Il nuovo
film di Francis Ford Coppola Segreti
di famiglia ha aperto la 41esima Quinzaine des Réalisateurs
di Cannes 2009 ed è stato presentato al Torino Film
Festival, nell'ambito del quale ha ricevuto il Gran Premio
Torino per la sua casa di produzione, la American Zoetrope,
fondata una quarantina di anni fa a San Francisco insieme
ad alcuni amici fra cui il suo collega George Lucas.
Ancora una volta è la famiglia al centro della vicenda:
il diciassettenne Bennie (Alden Ehrenreich, scelto dopo il
forfait di Matt Dillon, alla sua prima apparizione cinematografica:
un mix tra DiCaprio e Brando degli esordi), arriva a Buenos
Aires, a Boca, per ritrovare l'adorato fratello Angelo (Vincent
Gallo), che dieci anni prima ha abbandonato New York e la
famiglia deciso a non avere più niente a che fare con
l'ingombrante padre Carlo (Klaus Maria Brandauer), acclamato
direttore d'orchestra. Bennie trova il fratello, che ora si
fa chiamare Tetro, e la sua compagna Miranda (Maribel Verdú),
ex psichiatra di Angelo. Il fratello scomparso oggi è
uno scrittore incompreso, che da tempo ha abbandonato la sua
passione letteraria e per sfuggire al passato lavora come
tecnico luci di un teatrino del quartiere. Tetro infatti non
vuole più parlare del passato, desidera solo dimenticare.

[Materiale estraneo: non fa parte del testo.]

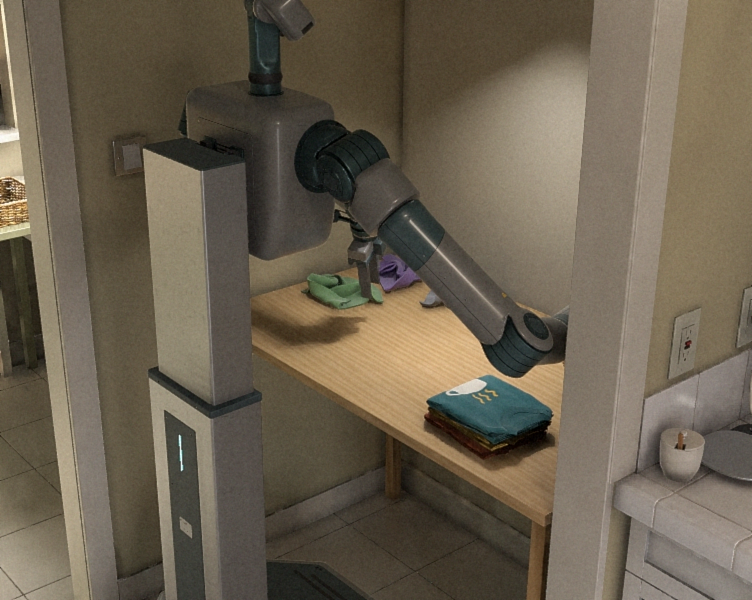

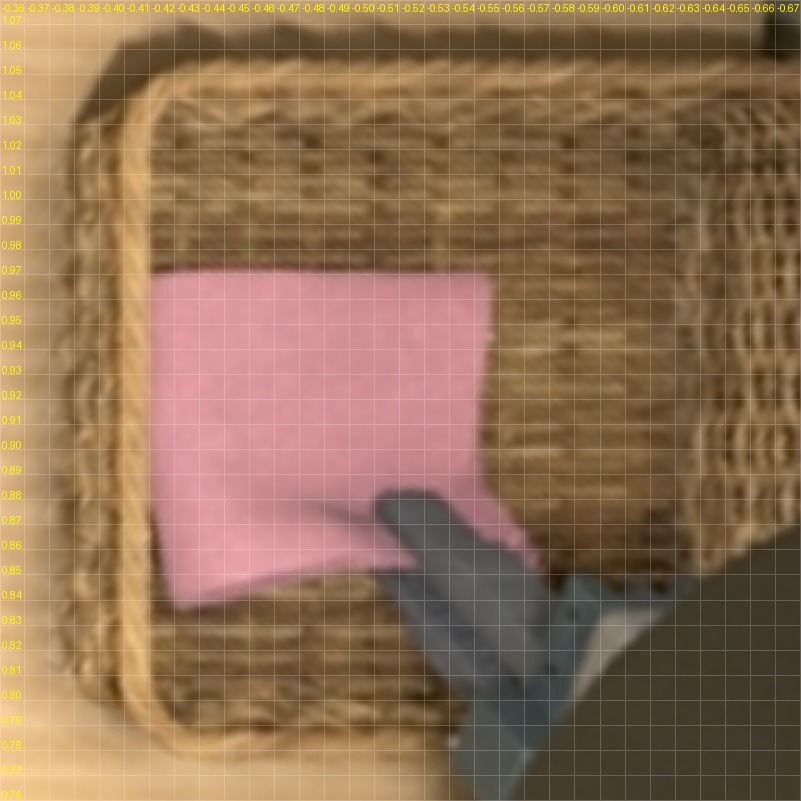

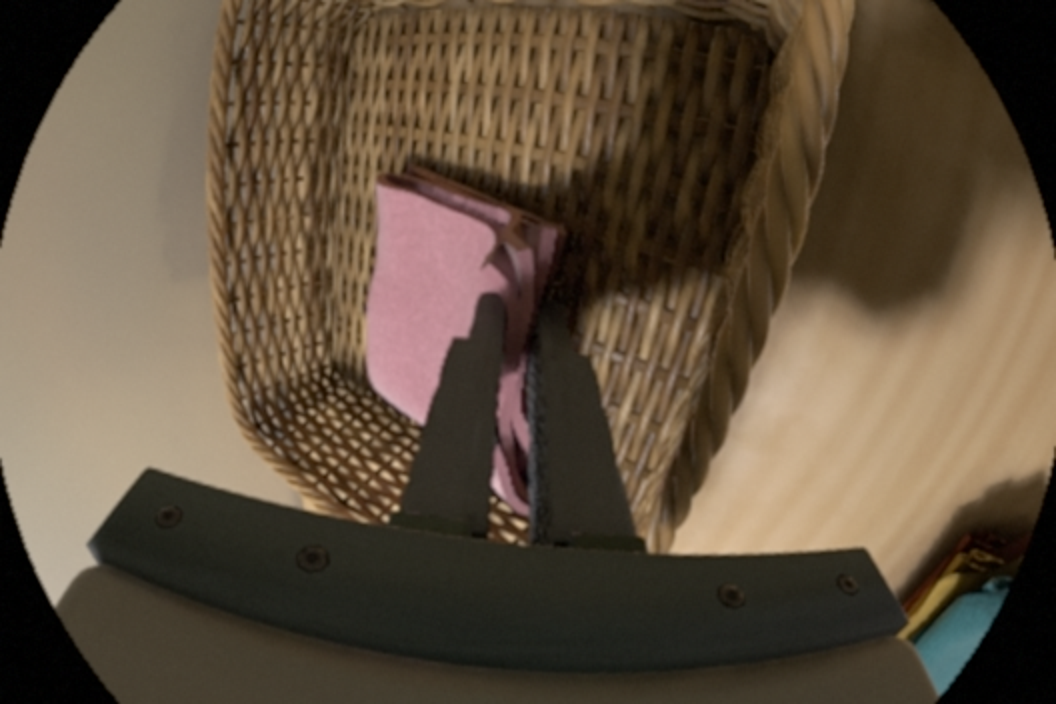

Ma l'arrivo del consanguineo rimetterà in moto i ricordi,
il passato che non è stato cancellato e che rivive
nelle sembianze di Bennie...
Segreti di famiglia è
il primo film dai tempi de La
conversazione
del 1974, che nasce da un soggetto scritto e sceneggiato dallo
stesso regista. Oggi, nel 2009, Coppola scrive, dirige, produce
(con la Bim di Valerio De Paolis) e negli Usa distribuisce
persino il film, scegliendo la via del basso budget: un modo
per ritrovare la libertà di un tempo.
L'ambizione e l'invidia familiare: sono i temi cardine ed
autobiografici della cinematografia coppoliana che tornano
anche in quest'ultimo film, autoprodotto, e indubbiamente
girato con maestria. Splendida la fotografia in bianco e nero
di Mihai Malaimare Jr., i colori saturi, i riferimenti a Welles.
Un omaggio al cinema del passato, alla Nouvelle Vagues a cui
si lega l'interessante idea del capovolgimento cromatico:
rendere a colori solo i flashback e le scene musicali. A prescindere
dall'indubbia maestria registica, però, colpisce il
bisogno del regista de Il Padrino,
di mettere il melò al centro della storia. Dopo un
primo tempo ineccepibile, la storia di sfilaccia: la parte
della premiazione con Carmen Maura, ad esempio, lascia un
sotteso senso di inutilità e sciatteria. Tra musiche
tratte da opere liriche e balletti estemporanei, stridono
il miscuglio tra lucidità tecnica e ampollosità
contenutistica. Purtroppo, si ha la sensazione che l'arte
del maestro stia diventando maniera.